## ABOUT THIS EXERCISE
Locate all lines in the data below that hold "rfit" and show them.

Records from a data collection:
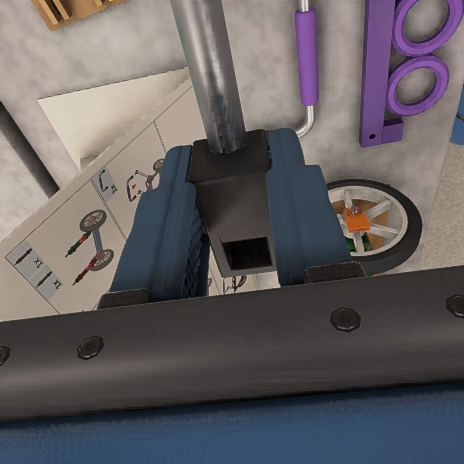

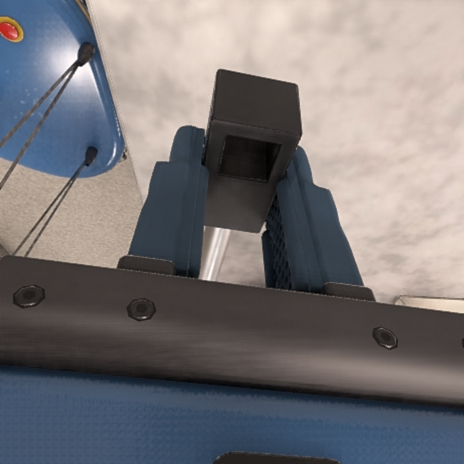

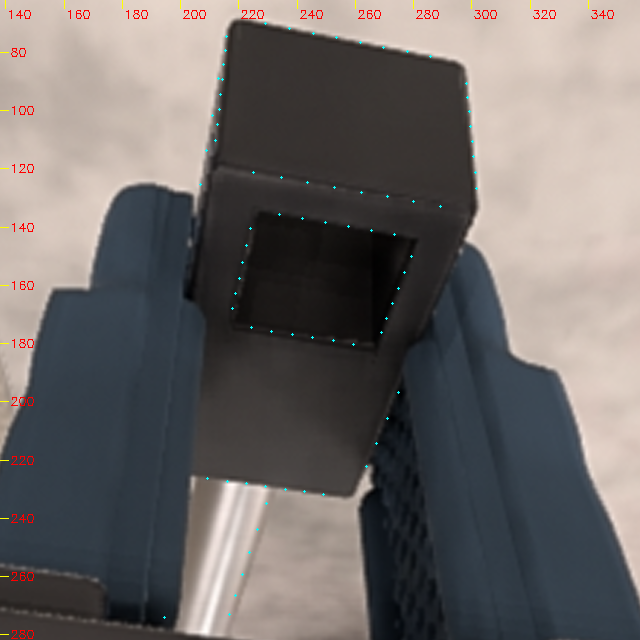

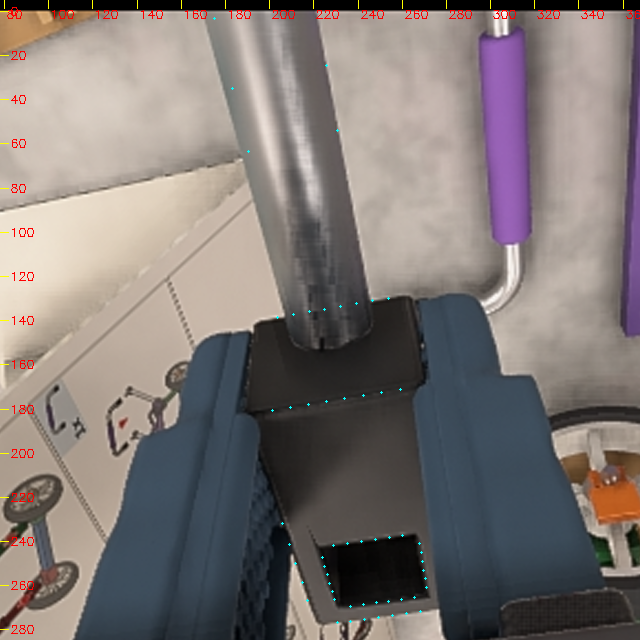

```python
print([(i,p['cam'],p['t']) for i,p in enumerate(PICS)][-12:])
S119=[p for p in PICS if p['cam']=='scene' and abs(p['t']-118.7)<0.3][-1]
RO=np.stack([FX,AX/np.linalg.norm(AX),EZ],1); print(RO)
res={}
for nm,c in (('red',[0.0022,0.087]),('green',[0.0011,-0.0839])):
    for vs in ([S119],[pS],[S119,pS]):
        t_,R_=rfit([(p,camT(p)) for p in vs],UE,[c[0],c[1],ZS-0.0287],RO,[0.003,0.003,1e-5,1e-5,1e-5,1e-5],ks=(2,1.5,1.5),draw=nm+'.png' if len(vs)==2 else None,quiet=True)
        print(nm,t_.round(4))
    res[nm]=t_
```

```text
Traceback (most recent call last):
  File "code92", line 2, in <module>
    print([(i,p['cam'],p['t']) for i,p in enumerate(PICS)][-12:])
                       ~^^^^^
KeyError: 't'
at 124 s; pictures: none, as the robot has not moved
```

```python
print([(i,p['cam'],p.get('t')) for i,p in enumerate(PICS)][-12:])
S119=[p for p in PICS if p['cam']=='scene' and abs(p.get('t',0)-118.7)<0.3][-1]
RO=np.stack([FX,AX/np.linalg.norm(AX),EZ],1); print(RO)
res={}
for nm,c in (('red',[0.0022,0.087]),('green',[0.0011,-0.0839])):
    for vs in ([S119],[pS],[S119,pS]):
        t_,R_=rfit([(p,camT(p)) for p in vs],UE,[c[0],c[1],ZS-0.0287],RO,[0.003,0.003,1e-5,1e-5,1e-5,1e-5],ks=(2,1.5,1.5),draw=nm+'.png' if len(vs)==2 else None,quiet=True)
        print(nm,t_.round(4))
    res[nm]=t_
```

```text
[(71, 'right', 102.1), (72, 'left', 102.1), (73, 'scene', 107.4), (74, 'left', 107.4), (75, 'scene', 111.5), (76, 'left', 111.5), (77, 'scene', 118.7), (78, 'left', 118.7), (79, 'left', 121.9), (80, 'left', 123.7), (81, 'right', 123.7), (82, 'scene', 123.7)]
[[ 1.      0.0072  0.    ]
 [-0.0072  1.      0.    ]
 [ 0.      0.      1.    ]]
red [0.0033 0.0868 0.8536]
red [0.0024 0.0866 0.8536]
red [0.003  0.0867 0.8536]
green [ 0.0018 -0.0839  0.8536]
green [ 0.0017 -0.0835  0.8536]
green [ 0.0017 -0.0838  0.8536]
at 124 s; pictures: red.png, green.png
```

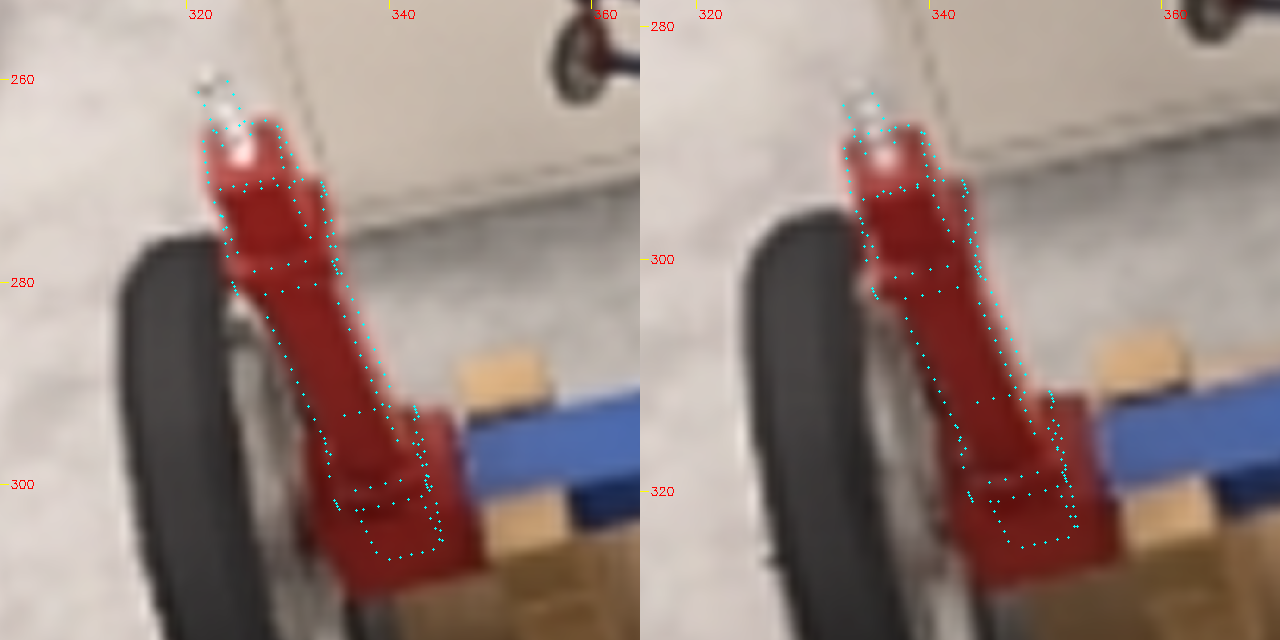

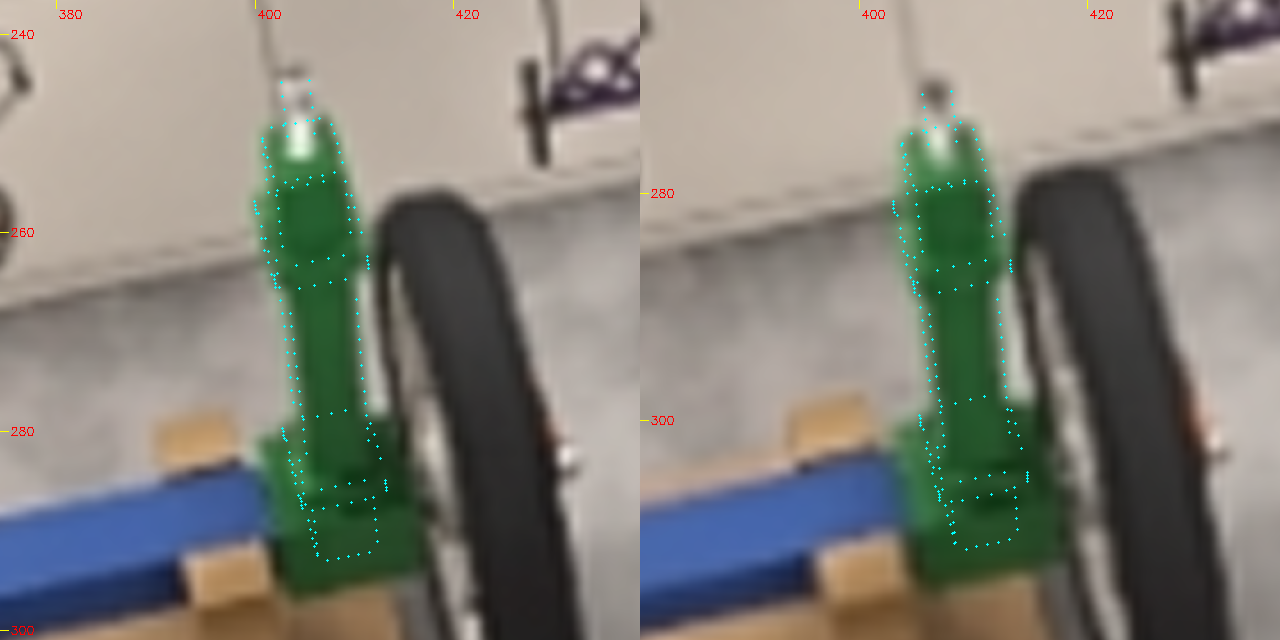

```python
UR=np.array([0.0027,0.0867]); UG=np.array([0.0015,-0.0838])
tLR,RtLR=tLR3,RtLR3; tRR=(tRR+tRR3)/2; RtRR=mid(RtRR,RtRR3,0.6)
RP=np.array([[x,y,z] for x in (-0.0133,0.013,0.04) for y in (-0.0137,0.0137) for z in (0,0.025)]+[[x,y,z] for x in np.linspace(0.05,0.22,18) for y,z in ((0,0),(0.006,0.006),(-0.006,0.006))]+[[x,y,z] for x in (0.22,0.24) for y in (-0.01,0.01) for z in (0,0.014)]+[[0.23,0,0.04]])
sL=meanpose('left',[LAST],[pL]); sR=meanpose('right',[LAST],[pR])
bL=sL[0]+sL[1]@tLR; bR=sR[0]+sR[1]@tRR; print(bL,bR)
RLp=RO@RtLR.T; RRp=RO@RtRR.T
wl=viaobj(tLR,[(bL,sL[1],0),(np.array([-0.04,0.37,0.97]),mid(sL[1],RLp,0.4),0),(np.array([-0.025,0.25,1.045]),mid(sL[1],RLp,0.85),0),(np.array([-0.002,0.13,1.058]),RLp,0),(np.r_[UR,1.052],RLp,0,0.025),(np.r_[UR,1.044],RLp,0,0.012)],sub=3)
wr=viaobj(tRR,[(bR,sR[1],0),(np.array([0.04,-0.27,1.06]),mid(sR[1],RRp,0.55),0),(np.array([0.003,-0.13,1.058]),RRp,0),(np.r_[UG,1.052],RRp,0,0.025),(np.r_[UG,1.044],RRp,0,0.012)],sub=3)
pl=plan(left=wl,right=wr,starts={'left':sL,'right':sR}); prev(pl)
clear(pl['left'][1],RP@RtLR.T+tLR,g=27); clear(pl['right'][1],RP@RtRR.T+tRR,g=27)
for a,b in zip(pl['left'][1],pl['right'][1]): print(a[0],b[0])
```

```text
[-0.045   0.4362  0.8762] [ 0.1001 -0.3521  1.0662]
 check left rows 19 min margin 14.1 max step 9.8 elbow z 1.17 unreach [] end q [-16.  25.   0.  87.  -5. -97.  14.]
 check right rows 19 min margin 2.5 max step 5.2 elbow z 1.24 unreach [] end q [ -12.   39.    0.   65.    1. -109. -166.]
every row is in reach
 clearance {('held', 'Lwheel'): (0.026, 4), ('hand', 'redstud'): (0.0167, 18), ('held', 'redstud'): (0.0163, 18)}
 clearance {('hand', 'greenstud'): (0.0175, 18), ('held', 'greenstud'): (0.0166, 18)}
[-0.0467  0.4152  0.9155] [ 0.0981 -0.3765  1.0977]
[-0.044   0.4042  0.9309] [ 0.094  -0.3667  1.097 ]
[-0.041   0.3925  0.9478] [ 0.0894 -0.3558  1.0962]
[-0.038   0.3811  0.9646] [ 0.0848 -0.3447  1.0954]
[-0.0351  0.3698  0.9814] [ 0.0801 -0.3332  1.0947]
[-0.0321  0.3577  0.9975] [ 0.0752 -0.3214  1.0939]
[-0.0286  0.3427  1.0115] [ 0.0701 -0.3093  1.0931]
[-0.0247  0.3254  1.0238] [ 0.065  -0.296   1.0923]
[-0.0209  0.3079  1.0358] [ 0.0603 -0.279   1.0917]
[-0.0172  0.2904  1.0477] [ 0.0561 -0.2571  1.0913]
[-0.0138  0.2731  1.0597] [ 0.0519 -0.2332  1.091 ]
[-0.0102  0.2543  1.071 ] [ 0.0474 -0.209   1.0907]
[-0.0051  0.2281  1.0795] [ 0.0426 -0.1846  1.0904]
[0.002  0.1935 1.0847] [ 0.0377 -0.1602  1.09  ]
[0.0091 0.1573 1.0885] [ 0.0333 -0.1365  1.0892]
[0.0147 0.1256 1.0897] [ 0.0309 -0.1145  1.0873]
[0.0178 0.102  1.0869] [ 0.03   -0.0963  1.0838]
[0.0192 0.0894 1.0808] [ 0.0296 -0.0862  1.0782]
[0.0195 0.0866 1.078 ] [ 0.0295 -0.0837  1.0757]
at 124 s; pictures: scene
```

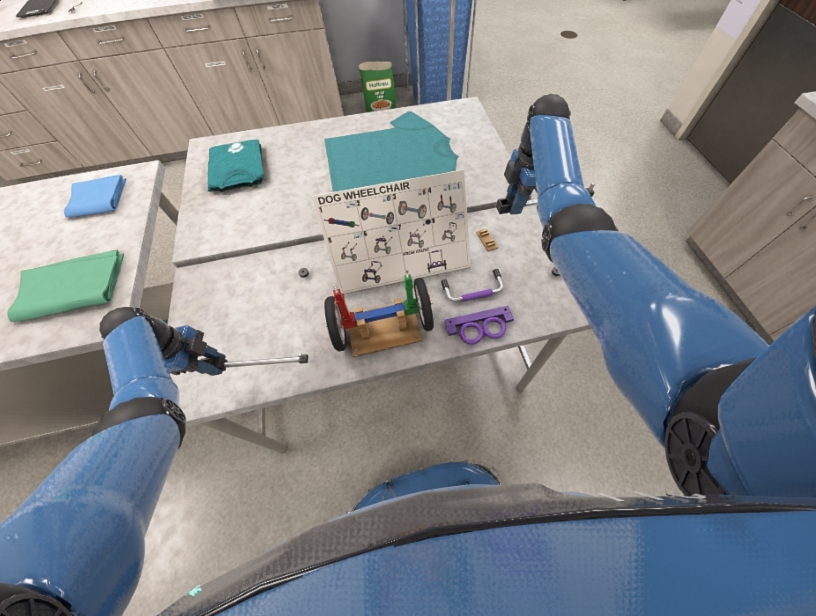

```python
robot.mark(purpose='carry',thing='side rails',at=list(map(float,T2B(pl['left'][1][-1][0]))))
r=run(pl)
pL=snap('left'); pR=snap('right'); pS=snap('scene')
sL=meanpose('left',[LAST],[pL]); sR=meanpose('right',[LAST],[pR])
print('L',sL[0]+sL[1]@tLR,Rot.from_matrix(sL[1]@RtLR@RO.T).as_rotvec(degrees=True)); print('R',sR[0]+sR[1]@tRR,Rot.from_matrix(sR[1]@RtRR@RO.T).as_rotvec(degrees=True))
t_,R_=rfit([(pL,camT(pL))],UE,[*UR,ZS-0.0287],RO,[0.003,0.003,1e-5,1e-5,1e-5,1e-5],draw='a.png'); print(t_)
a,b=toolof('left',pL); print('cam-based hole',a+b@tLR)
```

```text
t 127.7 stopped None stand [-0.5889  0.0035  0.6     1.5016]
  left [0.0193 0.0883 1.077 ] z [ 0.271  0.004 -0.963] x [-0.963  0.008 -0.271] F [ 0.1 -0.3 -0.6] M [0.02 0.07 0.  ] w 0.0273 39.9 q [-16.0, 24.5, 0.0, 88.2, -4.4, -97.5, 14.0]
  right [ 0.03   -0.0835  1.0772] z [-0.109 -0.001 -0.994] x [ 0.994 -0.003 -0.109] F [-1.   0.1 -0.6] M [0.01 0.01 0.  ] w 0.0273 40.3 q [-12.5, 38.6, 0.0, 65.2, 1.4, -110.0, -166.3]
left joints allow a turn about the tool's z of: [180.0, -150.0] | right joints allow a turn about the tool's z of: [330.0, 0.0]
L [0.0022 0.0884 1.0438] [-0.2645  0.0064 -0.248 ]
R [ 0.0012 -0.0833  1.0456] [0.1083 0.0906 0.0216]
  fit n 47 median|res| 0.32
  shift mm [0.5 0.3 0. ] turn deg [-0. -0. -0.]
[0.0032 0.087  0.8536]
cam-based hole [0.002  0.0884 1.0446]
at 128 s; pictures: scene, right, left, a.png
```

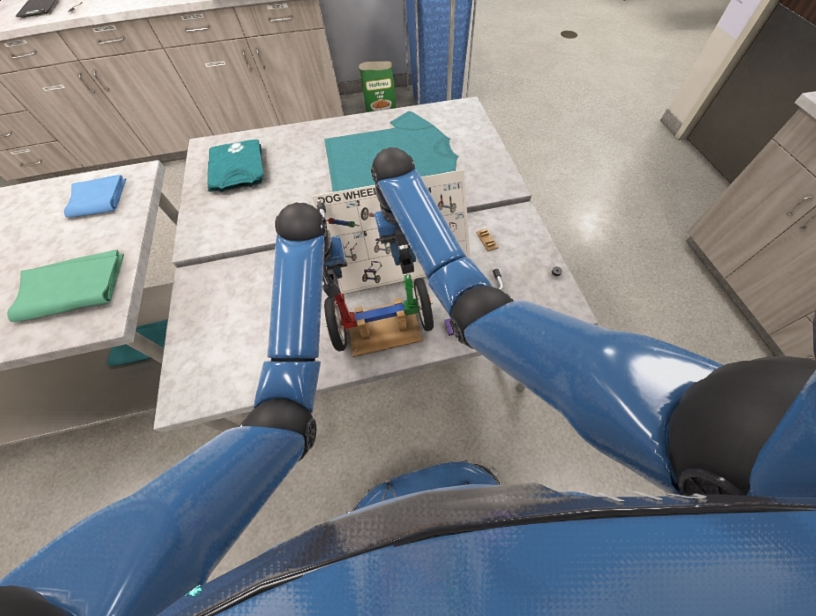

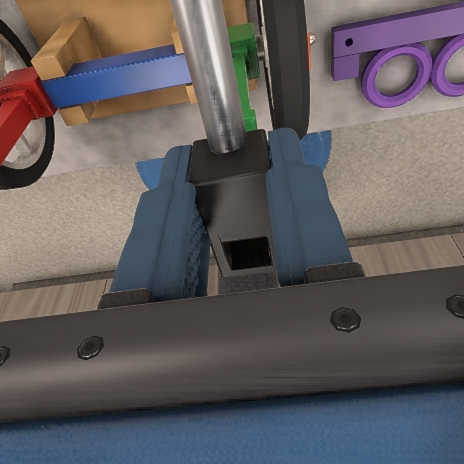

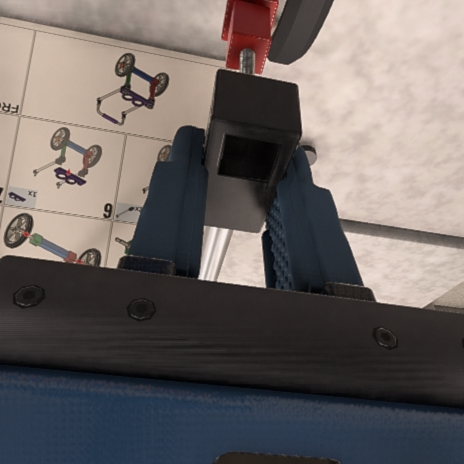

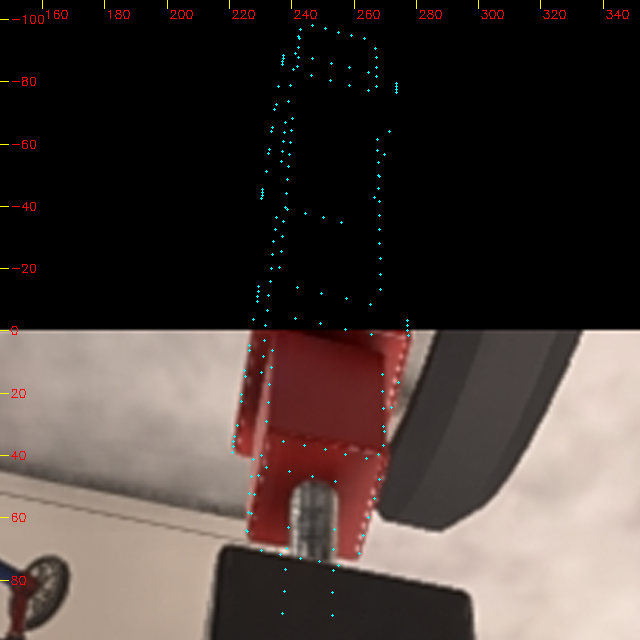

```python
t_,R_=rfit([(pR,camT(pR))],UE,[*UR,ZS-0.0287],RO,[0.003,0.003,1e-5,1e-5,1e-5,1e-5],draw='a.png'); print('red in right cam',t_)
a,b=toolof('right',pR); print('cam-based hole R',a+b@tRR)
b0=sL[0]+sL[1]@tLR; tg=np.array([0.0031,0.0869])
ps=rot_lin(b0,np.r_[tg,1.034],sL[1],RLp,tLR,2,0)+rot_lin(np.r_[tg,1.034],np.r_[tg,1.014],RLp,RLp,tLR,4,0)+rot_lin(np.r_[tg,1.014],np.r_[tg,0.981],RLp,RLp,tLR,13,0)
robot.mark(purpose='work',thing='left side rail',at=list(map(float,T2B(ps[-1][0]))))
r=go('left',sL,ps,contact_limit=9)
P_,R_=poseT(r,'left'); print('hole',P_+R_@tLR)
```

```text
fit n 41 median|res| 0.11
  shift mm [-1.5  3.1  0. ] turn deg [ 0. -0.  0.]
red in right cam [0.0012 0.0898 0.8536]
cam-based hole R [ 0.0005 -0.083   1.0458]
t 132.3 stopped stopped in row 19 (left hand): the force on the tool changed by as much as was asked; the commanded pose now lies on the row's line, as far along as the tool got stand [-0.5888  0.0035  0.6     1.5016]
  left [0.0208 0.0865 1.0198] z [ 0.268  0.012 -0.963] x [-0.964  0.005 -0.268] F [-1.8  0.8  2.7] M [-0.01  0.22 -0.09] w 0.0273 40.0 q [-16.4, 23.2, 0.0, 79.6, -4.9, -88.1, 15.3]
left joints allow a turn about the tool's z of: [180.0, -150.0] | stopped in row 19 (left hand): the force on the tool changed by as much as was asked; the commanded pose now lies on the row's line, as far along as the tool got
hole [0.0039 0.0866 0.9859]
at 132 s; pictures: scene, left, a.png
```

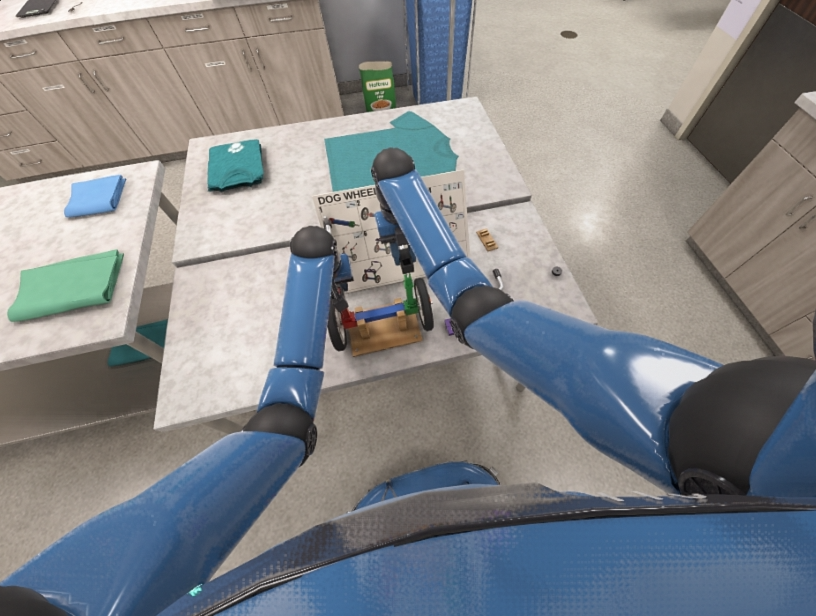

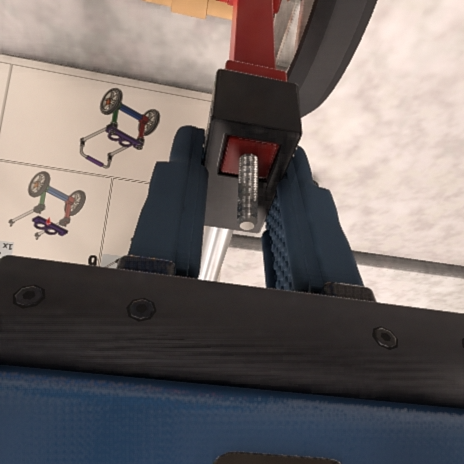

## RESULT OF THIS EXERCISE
        t_,R_=rfit([(p,camT(p)) for p in vs],UE,[c[0],c[1],ZS-0.0287],RO,[0.003,0.003,1e-5,1e-5,1e-5,1e-5],ks=(2,1.5,1.5),draw=nm+'.png' if len(vs)==2 else None,quiet=True)
        t_,R_=rfit([(p,camT(p)) for p in vs],UE,[c[0],c[1],ZS-0.0287],RO,[0.003,0.003,1e-5,1e-5,1e-5,1e-5],ks=(2,1.5,1.5),draw=nm+'.png' if len(vs)==2 else None,quiet=True)
t_,R_=rfit([(pL,camT(pL))],UE,[*UR,ZS-0.0287],RO,[0.003,0.003,1e-5,1e-5,1e-5,1e-5],draw='a.png'); print(t_)
t_,R_=rfit([(pR,camT(pR))],UE,[*UR,ZS-0.0287],RO,[0.003,0.003,1e-5,1e-5,1e-5,1e-5],draw='a.png'); print('red in right cam',t_)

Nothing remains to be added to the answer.